Mustangs will not have the opportunity to find themselves rehomed because we are all trying to rehome the domestic junk that the American people WILL NOT stop breeding (and yes, I blame the registration associations AQHA, APHA, AHA, etc.)! I am not under any circumstance in favor of horse slaughter for any reason! It is the most vile act of inhumane indecency and barbarism that has existed in mankinds blood thirsty quest!
Oh and the commenter that asked if you could go to Hell for eating horses, it is a possibility, hence...Leviticus 11:3 You may eat any animal that has a split hoof completely divided and that chews the cud.
So what do you see as the solution for the 47,000 horses currently in holding pens?
The Bible also says not to eat pigs. http://www.youtube.com/watch?v=tAbptCIH7S4 Have you ever eaten pork products? Yes? Then don't pull that.

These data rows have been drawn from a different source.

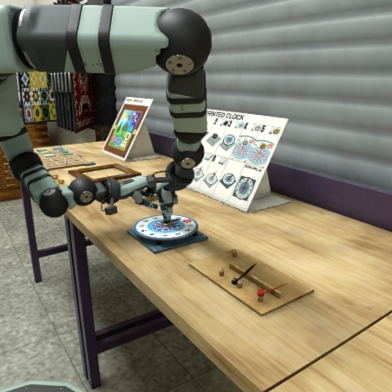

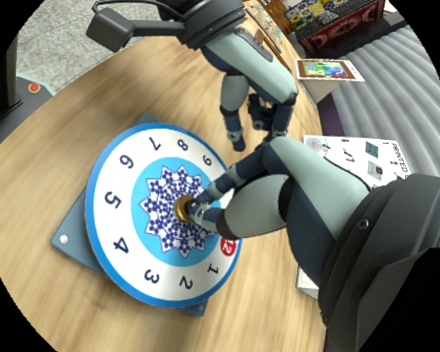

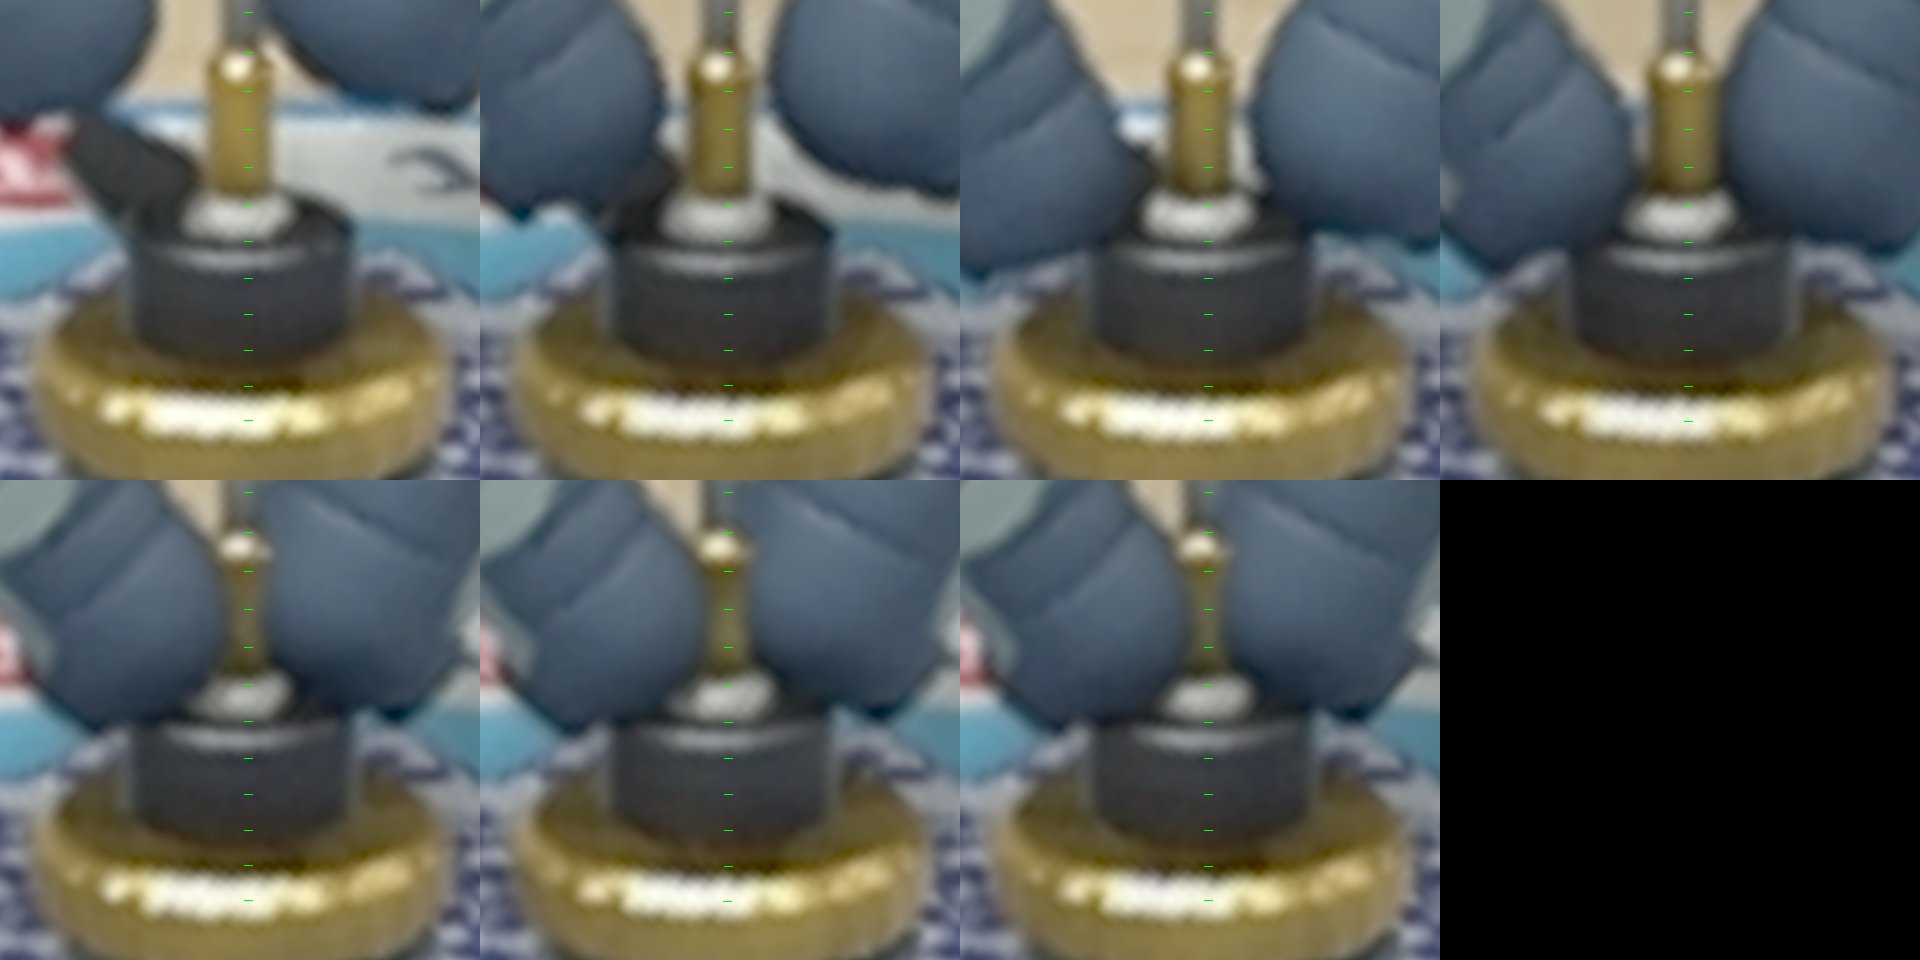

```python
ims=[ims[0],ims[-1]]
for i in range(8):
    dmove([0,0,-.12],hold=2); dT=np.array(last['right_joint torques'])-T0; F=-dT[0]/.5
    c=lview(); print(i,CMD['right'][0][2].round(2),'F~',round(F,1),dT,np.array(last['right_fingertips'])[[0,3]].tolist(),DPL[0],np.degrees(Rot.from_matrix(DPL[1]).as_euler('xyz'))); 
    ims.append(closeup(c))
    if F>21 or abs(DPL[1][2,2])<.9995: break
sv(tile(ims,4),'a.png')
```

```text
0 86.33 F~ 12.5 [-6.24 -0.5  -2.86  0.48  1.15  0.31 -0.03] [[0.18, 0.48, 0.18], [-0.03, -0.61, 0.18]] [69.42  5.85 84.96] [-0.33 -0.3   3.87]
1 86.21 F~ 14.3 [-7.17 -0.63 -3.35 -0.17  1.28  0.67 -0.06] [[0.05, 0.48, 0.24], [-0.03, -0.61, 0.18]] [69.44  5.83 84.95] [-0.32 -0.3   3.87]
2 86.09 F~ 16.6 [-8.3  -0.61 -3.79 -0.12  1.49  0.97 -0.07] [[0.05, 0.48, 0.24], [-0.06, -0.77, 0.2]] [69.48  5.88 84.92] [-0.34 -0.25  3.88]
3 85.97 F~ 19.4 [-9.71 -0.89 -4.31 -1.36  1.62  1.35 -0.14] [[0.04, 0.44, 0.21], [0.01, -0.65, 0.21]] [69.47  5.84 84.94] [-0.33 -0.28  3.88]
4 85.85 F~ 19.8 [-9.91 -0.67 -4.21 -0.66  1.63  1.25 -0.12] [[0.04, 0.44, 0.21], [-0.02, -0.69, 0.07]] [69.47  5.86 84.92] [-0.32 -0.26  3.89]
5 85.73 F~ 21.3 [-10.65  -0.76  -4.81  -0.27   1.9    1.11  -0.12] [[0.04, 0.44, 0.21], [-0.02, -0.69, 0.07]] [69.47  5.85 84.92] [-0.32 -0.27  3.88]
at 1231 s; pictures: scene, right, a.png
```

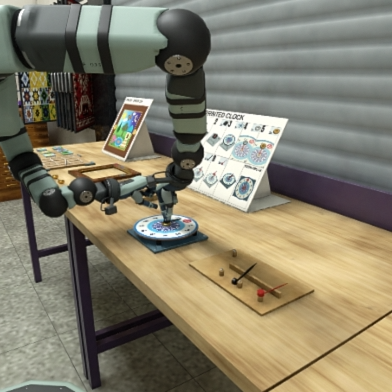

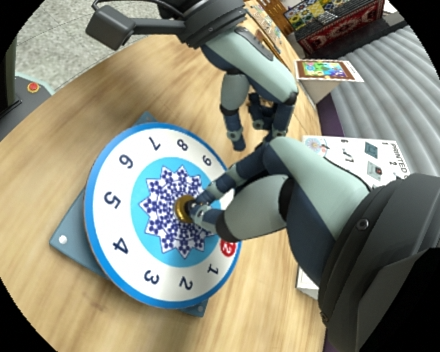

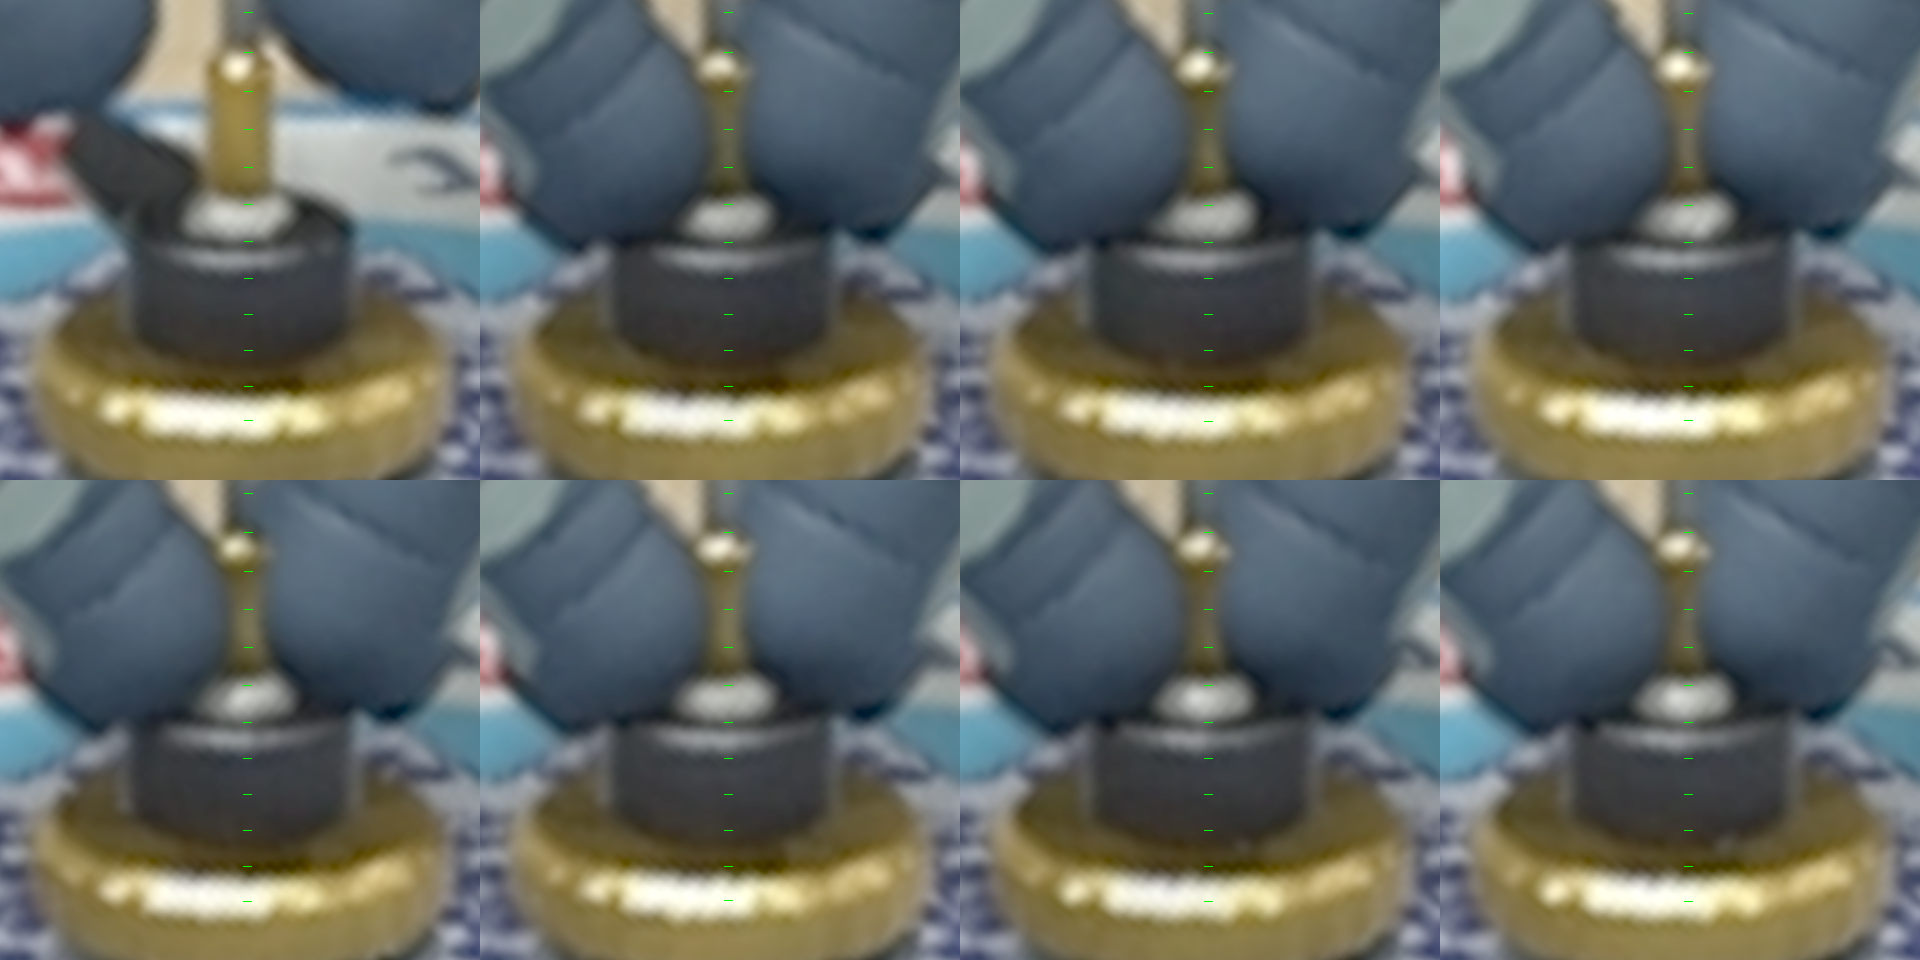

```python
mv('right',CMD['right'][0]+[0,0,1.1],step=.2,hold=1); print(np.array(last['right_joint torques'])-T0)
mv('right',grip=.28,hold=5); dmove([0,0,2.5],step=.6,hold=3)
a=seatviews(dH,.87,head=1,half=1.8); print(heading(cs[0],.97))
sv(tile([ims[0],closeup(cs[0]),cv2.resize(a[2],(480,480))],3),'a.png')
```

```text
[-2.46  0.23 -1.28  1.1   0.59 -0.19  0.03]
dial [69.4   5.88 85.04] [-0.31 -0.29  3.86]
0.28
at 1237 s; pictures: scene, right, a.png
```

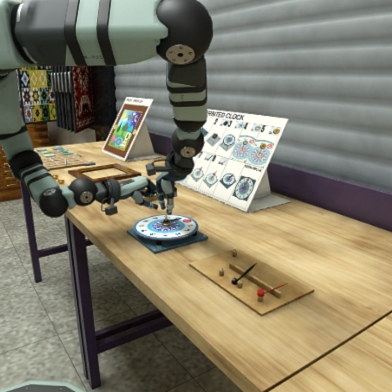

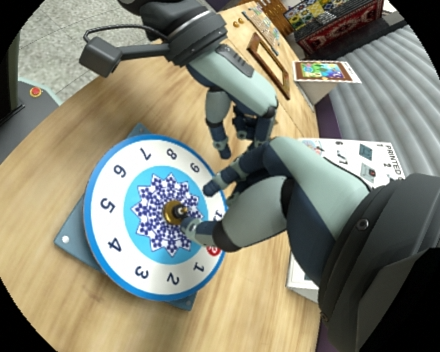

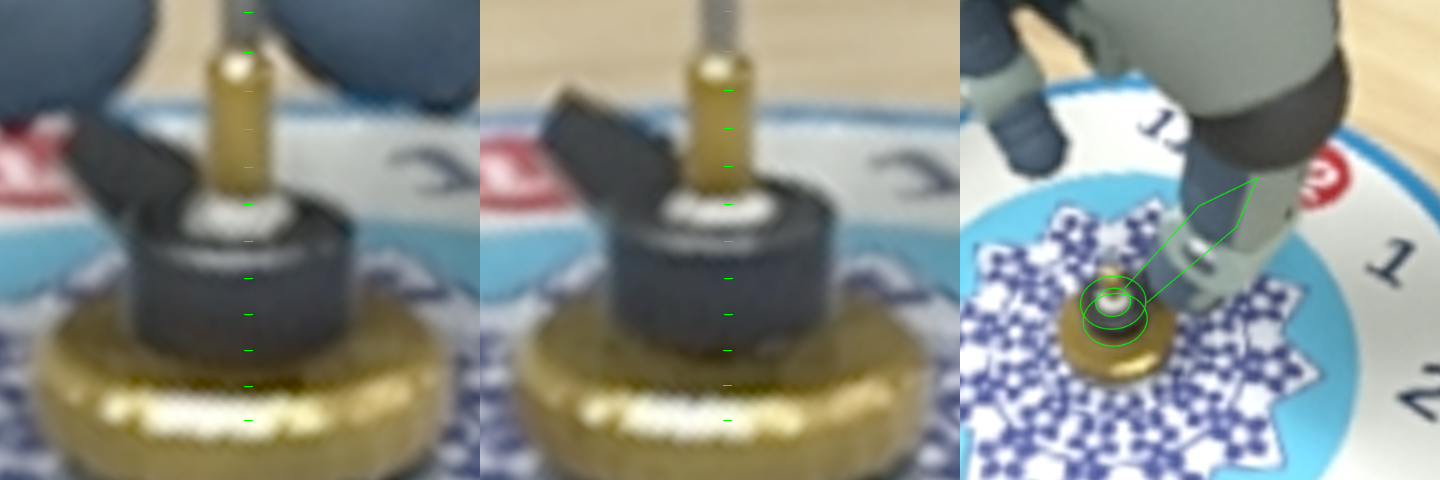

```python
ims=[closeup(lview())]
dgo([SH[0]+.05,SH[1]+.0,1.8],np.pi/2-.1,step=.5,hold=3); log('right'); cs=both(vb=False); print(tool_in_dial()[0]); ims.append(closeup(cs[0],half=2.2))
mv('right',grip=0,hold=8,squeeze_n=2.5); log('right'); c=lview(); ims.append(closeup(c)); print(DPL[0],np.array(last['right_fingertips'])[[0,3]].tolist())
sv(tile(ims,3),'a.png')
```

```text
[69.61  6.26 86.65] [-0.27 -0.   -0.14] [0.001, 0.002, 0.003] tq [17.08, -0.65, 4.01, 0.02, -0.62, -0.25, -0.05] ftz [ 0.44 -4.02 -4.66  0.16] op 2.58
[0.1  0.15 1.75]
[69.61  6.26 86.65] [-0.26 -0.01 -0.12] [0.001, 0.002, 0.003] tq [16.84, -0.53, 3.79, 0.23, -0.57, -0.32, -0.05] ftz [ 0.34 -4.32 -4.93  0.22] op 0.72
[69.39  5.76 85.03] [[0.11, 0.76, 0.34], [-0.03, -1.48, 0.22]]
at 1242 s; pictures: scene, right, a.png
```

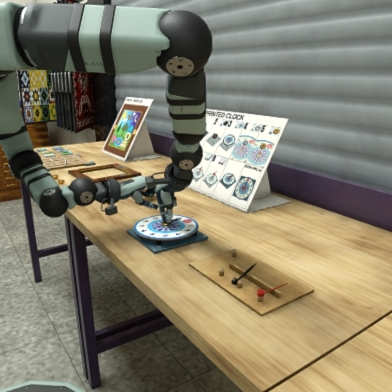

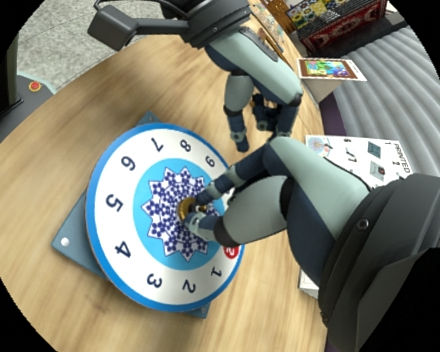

Feral horses are unnatural and invasive. They must be eliminated. Preferably through humane ways instead of starvation.
wild horse's ... why is it the BLM will sell horse's & burros to this "A-Hole" for $10.00 each , but if I go to a BLM wild horse auction the minimum starting bid is $125 + fees.... what a bunch of crap.
What is the problem? The herd grew too large, and so they are being culled - what is wrong with selling them for slaughter?
I'm amazed at how many people want to hide their heads in the sand about the real issue here. It's money, it's <$14 a year/per head of cattle to graze on BLM lands. Several of the BLM leadership are cattle ranchers. People on the board of the Wild Horse and Burro committee are horse slaughter advocates. It's simple if you open your eyes. Its all about greed. Cattle ranchers are making millions raising their beef on your land for pennies and then charging you big bucks for that range/grass fed steak. What we need to do is raise the grazing price and maybe we won't have so big of a fight to keep cattle off of land allotted for federally protected animals.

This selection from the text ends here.